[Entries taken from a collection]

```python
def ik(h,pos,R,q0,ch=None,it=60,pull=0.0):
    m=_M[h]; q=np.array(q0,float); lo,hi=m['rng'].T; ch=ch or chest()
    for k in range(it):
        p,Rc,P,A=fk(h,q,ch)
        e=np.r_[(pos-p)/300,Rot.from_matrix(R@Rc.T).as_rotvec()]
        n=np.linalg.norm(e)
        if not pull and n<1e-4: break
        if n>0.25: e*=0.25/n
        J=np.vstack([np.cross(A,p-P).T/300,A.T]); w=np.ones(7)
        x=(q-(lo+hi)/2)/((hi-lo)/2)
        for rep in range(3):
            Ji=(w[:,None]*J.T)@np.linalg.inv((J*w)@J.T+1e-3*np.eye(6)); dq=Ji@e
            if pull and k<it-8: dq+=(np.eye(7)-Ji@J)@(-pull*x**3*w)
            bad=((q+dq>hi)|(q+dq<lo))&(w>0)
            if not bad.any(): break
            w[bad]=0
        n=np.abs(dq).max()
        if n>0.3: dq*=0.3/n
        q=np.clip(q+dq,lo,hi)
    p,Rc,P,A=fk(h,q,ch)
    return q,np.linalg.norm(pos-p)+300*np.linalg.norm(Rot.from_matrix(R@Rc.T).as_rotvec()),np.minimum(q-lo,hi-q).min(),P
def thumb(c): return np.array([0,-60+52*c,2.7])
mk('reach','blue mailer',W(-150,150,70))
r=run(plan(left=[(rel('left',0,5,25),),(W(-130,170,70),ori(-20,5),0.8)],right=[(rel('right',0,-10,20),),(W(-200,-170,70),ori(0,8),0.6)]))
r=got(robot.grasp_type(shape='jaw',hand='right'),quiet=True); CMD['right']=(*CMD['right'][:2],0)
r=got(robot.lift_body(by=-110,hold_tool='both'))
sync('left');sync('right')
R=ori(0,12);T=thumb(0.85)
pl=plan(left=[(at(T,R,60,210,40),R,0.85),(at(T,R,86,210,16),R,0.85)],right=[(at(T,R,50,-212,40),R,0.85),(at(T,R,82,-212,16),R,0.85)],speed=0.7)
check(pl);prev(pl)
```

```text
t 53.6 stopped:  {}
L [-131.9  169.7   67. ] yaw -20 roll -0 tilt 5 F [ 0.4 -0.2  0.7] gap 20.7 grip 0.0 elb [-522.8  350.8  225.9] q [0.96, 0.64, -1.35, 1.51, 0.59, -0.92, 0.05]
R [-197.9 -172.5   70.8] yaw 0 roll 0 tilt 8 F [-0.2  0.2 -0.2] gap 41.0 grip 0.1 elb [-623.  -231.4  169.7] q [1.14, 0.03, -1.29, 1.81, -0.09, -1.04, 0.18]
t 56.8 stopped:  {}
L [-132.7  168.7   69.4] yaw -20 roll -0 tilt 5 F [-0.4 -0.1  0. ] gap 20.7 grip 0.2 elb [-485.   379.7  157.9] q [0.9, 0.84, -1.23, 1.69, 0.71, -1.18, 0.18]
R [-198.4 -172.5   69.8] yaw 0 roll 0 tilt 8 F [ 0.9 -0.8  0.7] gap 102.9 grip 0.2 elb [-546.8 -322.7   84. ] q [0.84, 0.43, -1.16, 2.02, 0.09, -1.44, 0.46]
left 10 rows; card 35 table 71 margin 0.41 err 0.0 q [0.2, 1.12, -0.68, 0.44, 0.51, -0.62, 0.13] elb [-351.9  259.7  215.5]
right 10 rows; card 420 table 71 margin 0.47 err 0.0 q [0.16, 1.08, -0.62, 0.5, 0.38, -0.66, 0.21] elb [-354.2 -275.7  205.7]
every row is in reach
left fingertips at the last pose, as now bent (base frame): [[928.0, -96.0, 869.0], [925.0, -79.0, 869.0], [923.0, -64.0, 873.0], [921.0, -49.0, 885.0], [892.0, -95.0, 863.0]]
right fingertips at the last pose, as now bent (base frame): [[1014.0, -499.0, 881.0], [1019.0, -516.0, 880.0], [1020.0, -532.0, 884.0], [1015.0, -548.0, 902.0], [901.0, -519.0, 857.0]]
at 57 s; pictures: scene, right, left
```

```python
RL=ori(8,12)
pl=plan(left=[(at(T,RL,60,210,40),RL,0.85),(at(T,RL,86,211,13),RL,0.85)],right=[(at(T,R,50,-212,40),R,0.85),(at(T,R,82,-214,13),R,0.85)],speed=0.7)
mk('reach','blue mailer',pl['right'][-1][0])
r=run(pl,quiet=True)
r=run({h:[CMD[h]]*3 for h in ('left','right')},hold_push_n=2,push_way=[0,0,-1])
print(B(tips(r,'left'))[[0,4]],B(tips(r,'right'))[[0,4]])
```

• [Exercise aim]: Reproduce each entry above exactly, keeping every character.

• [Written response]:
```python
def ik(h,pos,R,q0,ch=None,it=60,pull=0.0):
    m=_M[h]; q=np.array(q0,float); lo,hi=m['rng'].T; ch=ch or chest()
    for k in range(it):
        p,Rc,P,A=fk(h,q,ch)
        e=np.r_[(pos-p)/300,Rot.from_matrix(R@Rc.T).as_rotvec()]
        n=np.linalg.norm(e)
        if not pull and n<1e-4: break
        if n>0.25: e*=0.25/n
        J=np.vstack([np.cross(A,p-P).T/300,A.T]); w=np.ones(7)
        x=(q-(lo+hi)/2)/((hi-lo)/2)
        for rep in range(3):
            Ji=(w[:,None]*J.T)@np.linalg.inv((J*w)@J.T+1e-3*np.eye(6)); dq=Ji@e
            if pull and k<it-8: dq+=(np.eye(7)-Ji@J)@(-pull*x**3*w)
            bad=((q+dq>hi)|(q+dq<lo))&(w>0)
            if not bad.any(): break
            w[bad]=0
        n=np.abs(dq).max()
        if n>0.3: dq*=0.3/n
        q=np.clip(q+dq,lo,hi)
    p,Rc,P,A=fk(h,q,ch)
    return q,np.linalg.norm(pos-p)+300*np.linalg.norm(Rot.from_matrix(R@Rc.T).as_rotvec()),np.minimum(q-lo,hi-q).min(),P
def thumb(c): return np.array([0,-60+52*c,2.7])
mk('reach','blue mailer',W(-150,150,70))
r=run(plan(left=[(rel('left',0,5,25),),(W(-130,170,70),ori(-20,5),0.8)],right=[(rel('right',0,-10,20),),(W(-200,-170,70),ori(0,8),0.6)]))
r=got(robot.grasp_type(shape='jaw',hand='right'),quiet=True); CMD['right']=(*CMD['right'][:2],0)
r=got(robot.lift_body(by=-110,hold_tool='both'))
sync('left');sync('right')
R=ori(0,12);T=thumb(0.85)
pl=plan(left=[(at(T,R,60,210,40),R,0.85),(at(T,R,86,210,16),R,0.85)],right=[(at(T,R,50,-212,40),R,0.85),(at(T,R,82,-212,16),R,0.85)],speed=0.7)
check(pl);prev(pl)
```

```text
t 53.6 stopped:  {}
L [-131.9  169.7   67. ] yaw -20 roll -0 tilt 5 F [ 0.4 -0.2  0.7] gap 20.7 grip 0.0 elb [-522.8  350.8  225.9] q [0.96, 0.64, -1.35, 1.51, 0.59, -0.92, 0.05]
R [-197.9 -172.5   70.8] yaw 0 roll 0 tilt 8 F [-0.2  0.2 -0.2] gap 41.0 grip 0.1 elb [-623.  -231.4  169.7] q [1.14, 0.03, -1.29, 1.81, -0.09, -1.04, 0.18]
t 56.8 stopped:  {}
L [-132.7  168.7   69.4] yaw -20 roll -0 tilt 5 F [-0.4 -0.1  0. ] gap 20.7 grip 0.2 elb [-485.   379.7  157.9] q [0.9, 0.84, -1.23, 1.69, 0.71, -1.18, 0.18]
R [-198.4 -172.5   69.8] yaw 0 roll 0 tilt 8 F [ 0.9 -0.8  0.7] gap 102.9 grip 0.2 elb [-546.8 -322.7   84. ] q [0.84, 0.43, -1.16, 2.02, 0.09, -1.44, 0.46]
left 10 rows; card 35 table 71 margin 0.41 err 0.0 q [0.2, 1.12, -0.68, 0.44, 0.51, -0.62, 0.13] elb [-351.9  259.7  215.5]
right 10 rows; card 420 table 71 margin 0.47 err 0.0 q [0.16, 1.08, -0.62, 0.5, 0.38, -0.66, 0.21] elb [-354.2 -275.7  205.7]
every row is in reach
left fingertips at the last pose, as now bent (base frame): [[928.0, -96.0, 869.0], [925.0, -79.0, 869.0], [923.0, -64.0, 873.0], [921.0, -49.0, 885.0], [892.0, -95.0, 863.0]]
right fingertips at the last pose, as now bent (base frame): [[1014.0, -499.0, 881.0], [1019.0, -516.0, 880.0], [1020.0, -532.0, 884.0], [1015.0, -548.0, 902.0], [901.0, -519.0, 857.0]]
at 57 s; pictures: scene, right, left
```

```python
RL=ori(8,12)
pl=plan(left=[(at(T,RL,60,210,40),RL,0.85),(at(T,RL,86,211,13),RL,0.85)],right=[(at(T,R,50,-212,40),R,0.85),(at(T,R,82,-214,13),R,0.85)],speed=0.7)
mk('reach','blue mailer',pl['right'][-1][0])
r=run(pl,quiet=True)
r=run({h:[CMD[h]]*3 for h in ('left','right')},hold_push_n=2,push_way=[0,0,-1])
print(B(tips(r,'left'))[[0,4]],B(tips(r,'right'))[[0,4]])
```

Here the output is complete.